Juan: I would follow QST's rules to the letter, otherwise you are not really following their method. I have access to IqCharts, Telecharts and Advanced Get. I have entered QST search criteria on each of these services. Frankly, I prefer IqCharts, but the other two will do just fine. If you sign up to QST Profitfeeder, they will tell you which of their stock meet the search criteria.
piko said: Also when I went through the plat video that u put out for the stock screener I wonder if this is the only method you use to find and analyse your trades. What other considerations eg TA RET MACD etc do you use to give you the confirmation that you would like to see before putting the trade in
Juan: There are so many methods, many of them acceptable, so I would encourage you do some research, test your own or discuss some here. I don't want to impose my own because in the end it is all about what YOU believe strongly enough to stick with when the method is not working.

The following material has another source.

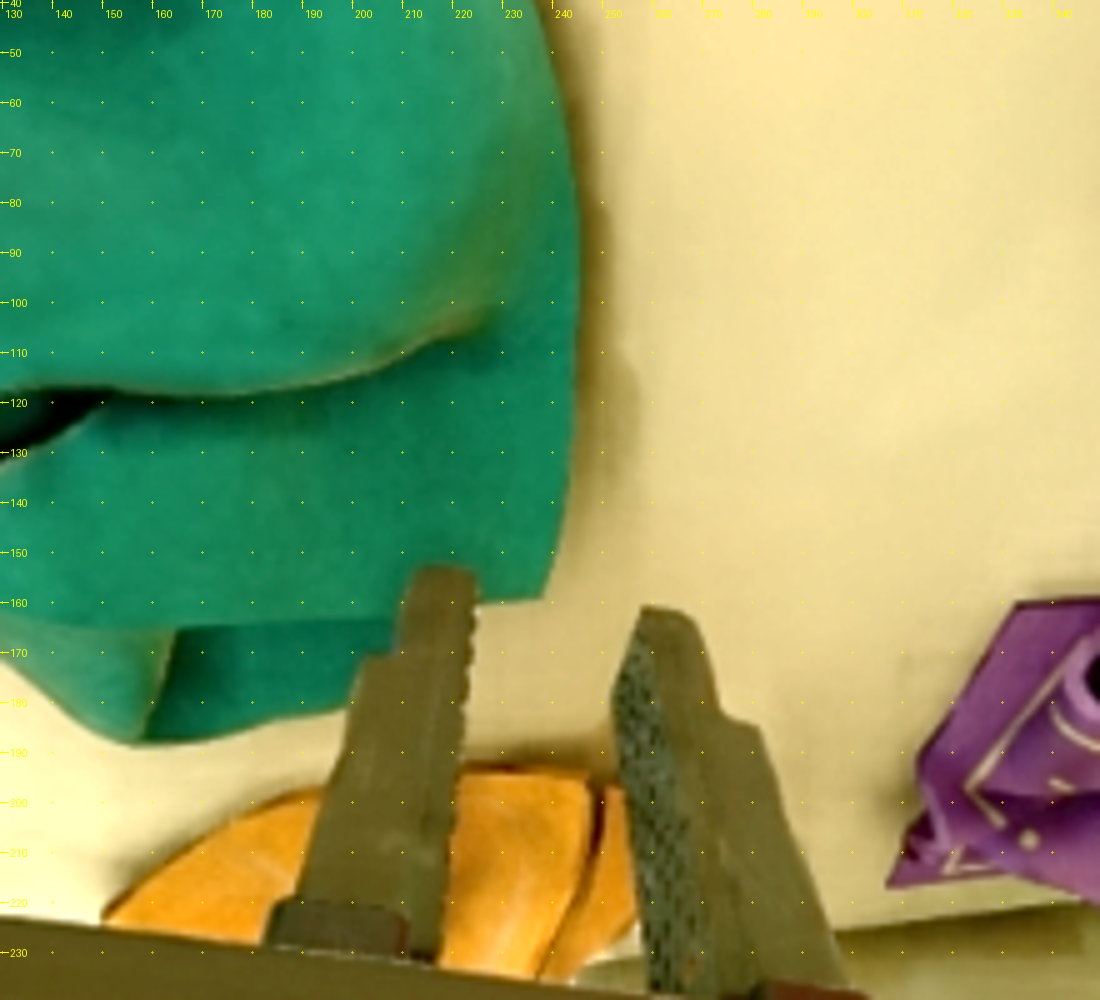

The hard part is to persevere.
Just for your information, I rely on stochastics as entry signals, and moving averages as support/resistance spots. It is crucial to understand that the entry method is NEVER a 100%, in fact, I would consider myself lucky to find a 60% success method. It is the exit rules that create the necessary discipline to stay in the game through hard times.
QST suggests a 3 step exit which should be used always, or adapted to your own approach, whether you trade options or the stock itself.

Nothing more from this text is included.